Eine schwäbische Weinlandschaft wie aus dem Bilderbuch: das Remstal etwas östlich der Landeshauptstadt Stuttgart. Die Dörfer heißen hier Beutelsbach, Strümpfelbach, Kernen oder auch Stetten. An den Hängen wächst traditionell ein guter Trollinger, auch Riesling, Lemberger oder Weißburgunder. Dazu in jüngster Zeit als Modeerscheinung auch ausländische Reben.
Aber dies tut in diesem Fall nichts zur Sache. Es geht um das „Tor ins Remstal“, 2006 von Ortsansässigen aus Schilfsandstein an einer Serpentinenstraße errichtet – konkret an einer Doppelkurve der L 1199, die sich von Stetten durch Weinberge, Streuobstwiesen und den Schurwald hinüber ins Neckartal bei Esslingen windet. Und weil der Aussichtspunkt so attraktiv ist, bekam er seinerzeit eine Haltemöglichkeit. Sie sollte auch motorisierten Besucher den Blick über Weinberge und alte Dörfer ermöglichen.
Eine Minderheit verdirbt den Ort
Eine gute Idee, praktische Heimatpflege, ein Dienst an der sehenswerten Gegend. Doch dies alles wird nun sehr schnell zu Vergangenheit, weil Motorrad-Raser ins Spiel gekommen sind: eine kleine Minderheit in der Bikerszene, aber dennoch eine Gruppe mit Durchschlagskraft. Ihretwegen wird im Herbst die Haltebucht aus Sicherheitsgründen mit Leitplanken abgeriegelt.
Der Landrat des Rems-Murr-Kreises, Richard Sigel, bedauert die Maßnahme. Gegenüber der Stuttgarter Zeitung sagte er: „Es tut mir leid, dass wir damit vielen einen der schönsten Blicke aufs Remstal verwehren.“ Alle Maßnahmen, die an die Vernunft der Raser appellierten, hätten nichts genützt.
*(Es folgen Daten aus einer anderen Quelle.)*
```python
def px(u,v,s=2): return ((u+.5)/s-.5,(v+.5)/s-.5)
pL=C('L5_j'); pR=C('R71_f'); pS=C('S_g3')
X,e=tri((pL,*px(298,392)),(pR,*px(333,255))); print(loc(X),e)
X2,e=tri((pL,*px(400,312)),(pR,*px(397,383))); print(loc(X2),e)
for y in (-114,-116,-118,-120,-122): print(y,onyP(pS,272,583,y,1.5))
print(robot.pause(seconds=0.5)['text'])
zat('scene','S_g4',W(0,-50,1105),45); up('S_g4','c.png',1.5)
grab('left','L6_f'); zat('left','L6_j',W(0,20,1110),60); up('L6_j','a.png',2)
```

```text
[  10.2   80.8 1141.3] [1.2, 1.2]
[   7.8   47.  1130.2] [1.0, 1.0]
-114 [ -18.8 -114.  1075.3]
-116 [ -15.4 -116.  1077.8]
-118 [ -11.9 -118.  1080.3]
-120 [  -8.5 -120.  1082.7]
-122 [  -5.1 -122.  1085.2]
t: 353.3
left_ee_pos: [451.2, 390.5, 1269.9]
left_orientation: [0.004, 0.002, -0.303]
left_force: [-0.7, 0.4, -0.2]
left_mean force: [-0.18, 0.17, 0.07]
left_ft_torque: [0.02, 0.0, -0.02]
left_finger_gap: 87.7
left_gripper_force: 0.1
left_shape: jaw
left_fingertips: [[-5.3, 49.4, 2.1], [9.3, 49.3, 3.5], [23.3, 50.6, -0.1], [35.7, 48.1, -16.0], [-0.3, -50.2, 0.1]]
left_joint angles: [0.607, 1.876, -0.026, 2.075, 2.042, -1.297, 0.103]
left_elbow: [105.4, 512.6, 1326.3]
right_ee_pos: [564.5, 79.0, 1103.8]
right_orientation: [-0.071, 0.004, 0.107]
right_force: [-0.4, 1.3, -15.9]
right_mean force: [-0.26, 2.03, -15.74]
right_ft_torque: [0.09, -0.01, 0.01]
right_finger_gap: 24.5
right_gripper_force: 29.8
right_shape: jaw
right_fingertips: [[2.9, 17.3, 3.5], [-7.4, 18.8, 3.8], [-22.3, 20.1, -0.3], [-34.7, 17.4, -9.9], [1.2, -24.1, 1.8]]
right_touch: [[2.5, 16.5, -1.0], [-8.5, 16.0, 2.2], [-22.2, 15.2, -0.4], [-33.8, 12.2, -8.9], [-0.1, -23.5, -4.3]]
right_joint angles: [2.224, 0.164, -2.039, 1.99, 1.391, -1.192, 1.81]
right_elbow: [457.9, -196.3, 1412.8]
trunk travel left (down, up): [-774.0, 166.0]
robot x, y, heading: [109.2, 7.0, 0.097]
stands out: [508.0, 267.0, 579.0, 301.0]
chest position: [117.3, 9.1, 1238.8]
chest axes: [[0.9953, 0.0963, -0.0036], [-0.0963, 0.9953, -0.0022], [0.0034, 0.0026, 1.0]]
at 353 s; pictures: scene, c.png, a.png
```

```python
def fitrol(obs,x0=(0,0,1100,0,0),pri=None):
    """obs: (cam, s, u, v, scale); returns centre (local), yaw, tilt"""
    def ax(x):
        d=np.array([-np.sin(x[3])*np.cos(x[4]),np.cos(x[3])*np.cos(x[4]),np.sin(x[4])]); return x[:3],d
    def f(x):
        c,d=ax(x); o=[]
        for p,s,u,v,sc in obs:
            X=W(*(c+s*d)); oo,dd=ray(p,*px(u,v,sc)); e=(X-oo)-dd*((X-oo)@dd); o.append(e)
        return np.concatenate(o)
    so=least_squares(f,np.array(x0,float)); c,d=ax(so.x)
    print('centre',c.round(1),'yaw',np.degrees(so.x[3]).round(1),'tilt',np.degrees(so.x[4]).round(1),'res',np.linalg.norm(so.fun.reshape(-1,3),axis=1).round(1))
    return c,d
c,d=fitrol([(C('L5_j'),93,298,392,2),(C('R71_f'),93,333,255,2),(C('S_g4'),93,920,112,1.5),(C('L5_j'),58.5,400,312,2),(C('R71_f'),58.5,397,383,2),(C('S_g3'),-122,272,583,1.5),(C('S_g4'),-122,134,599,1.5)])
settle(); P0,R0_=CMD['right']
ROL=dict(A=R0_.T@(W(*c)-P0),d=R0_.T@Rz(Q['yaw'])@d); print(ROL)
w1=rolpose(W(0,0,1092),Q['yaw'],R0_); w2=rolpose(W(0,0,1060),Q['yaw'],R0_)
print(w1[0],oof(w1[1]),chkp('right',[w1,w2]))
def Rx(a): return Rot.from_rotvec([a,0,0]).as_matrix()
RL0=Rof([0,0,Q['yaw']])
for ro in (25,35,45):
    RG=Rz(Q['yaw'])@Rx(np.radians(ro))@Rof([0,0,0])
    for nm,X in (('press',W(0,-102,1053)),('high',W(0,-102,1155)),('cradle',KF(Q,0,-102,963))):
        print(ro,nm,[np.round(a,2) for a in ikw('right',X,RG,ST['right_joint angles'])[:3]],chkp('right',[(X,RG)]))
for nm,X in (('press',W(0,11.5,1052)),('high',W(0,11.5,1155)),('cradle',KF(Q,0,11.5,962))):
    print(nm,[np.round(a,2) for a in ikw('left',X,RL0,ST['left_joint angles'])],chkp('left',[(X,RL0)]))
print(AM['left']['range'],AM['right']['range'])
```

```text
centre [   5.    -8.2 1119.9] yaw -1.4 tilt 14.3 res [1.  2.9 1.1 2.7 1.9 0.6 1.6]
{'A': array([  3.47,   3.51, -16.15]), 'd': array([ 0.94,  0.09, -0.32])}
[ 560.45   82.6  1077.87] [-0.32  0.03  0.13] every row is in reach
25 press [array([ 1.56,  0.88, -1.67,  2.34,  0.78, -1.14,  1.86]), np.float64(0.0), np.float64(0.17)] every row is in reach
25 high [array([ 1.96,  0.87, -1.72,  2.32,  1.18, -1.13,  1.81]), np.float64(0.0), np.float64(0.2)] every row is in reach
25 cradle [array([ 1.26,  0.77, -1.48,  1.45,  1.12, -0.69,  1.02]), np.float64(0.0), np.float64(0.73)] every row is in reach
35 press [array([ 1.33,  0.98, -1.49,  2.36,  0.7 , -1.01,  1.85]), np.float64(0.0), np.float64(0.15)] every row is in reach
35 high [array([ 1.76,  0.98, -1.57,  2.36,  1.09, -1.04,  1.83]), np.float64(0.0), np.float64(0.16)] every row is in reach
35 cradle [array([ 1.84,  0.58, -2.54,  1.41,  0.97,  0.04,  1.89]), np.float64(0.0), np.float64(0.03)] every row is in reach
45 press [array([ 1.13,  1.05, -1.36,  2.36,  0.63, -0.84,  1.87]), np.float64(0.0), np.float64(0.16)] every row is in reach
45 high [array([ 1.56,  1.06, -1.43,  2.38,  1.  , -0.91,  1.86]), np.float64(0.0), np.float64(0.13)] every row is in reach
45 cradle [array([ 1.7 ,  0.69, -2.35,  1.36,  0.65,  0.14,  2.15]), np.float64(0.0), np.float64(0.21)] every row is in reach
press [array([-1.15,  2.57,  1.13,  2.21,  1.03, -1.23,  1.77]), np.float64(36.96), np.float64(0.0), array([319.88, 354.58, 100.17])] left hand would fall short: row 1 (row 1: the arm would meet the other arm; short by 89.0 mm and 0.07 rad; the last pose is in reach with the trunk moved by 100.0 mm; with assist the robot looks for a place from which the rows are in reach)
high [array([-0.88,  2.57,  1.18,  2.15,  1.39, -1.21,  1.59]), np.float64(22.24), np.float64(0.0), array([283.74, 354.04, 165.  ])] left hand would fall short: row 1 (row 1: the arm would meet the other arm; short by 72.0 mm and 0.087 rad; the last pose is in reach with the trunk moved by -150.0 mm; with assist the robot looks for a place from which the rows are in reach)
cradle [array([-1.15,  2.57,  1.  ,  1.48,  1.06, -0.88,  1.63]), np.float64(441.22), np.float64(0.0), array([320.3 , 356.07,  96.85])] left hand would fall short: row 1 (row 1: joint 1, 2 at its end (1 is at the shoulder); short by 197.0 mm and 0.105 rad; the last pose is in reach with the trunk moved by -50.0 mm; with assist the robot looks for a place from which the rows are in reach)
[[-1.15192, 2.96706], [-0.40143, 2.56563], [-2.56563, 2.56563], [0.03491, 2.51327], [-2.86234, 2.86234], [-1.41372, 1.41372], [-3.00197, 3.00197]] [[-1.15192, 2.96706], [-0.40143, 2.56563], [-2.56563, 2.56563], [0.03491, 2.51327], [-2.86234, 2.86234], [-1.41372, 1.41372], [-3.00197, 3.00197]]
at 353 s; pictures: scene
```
Dass kurvige Straßen eine gewisse Biker-Klientel anziehen, ist bekannt. Aber das „Tor ins Remstal“ hat den Möchtegern-Rennfahrern die Möglichkeit geboten, ihre Taten vor gleichgesinnten Zuschauern zu begehen. Das „Tor“ ist praktisch zur Schaubühne für eine inszenierte Raserei geworden – inklusive der Chance, YouTube-Filmchen aufzunehmen und ins Internet zu stellen.
Eine „Applauskurve“
Örtliche Medien zitieren dazu Stefan Hein, Verkehrsdezernent im Landratsamt des Rems-Murr-Kreises. In einer Sitzung des Kreistagsausschusses hat er die Stelle des Remstals-Tores als „Applauskurve“ bezeichnet. Demnach stoppen Motorradfahrer in der Haltebucht und beobachten ihre vorbeirasenden Kollegen. Es geht darum, wie viel Schräglage sich diese in der Kurve zutrauen – Applaus bei besonders gewagten Schräg-Fahrten inbegriffen.
Wenig erstaunlich, dass die Örtlichkeit ein Unfall-Brennpunkt geworden ist. Schon 2019 hat das Landratsamt den betreffenden Straßenabschnitt als „Unfallhäufigkeitsstelle“ eingestuft. Drei Jahre später wurde eine Geschwindigkeitsbegrenzung von 40 Stundenkilometern verordnet. Wie unzählige Appelle an die Bikerszene half auch dies nichts.
Alles scheint jedoch vergeblich gewesen zu sein. Laut Landratsamt hat sich die Situation 2024 im Vergleich zu früheren Jahren nochmals verschlechtert. Die Unfallverursacher seien fast ausschließlich Motorradfahrer.
Nur noch zu Fuß zu erreichen
„Wir müssen handeln“, hat Verkehrsdezernent Hein betont. Es ließe sich zwar kaum verhindern, dass in der Kurve weiter gerast werde. „Aber wir müssen die Folgen von Unfällen abmindern – und das Publikum aussperren.“ Blitzer würden an dieser Stelle nicht helfen. Was am kurvigen Streckenverlauf liege. Nachvollziehbar: Da versagt die Messtechnik.
Im Herbst ist es so weit. Die Haltebucht soll komplett entfernt werden. Gleichzeitig ist für die Kurve eine durchgehende Leitplanke mit Unterfahrschutz vorgesehen. Potenzielle Zuschauerplätze für die Raserei werden durch ein weiteres Geländer abgeriegelt. Der Aussichtspunkt wird nur noch zu Fuß erreichbar sein.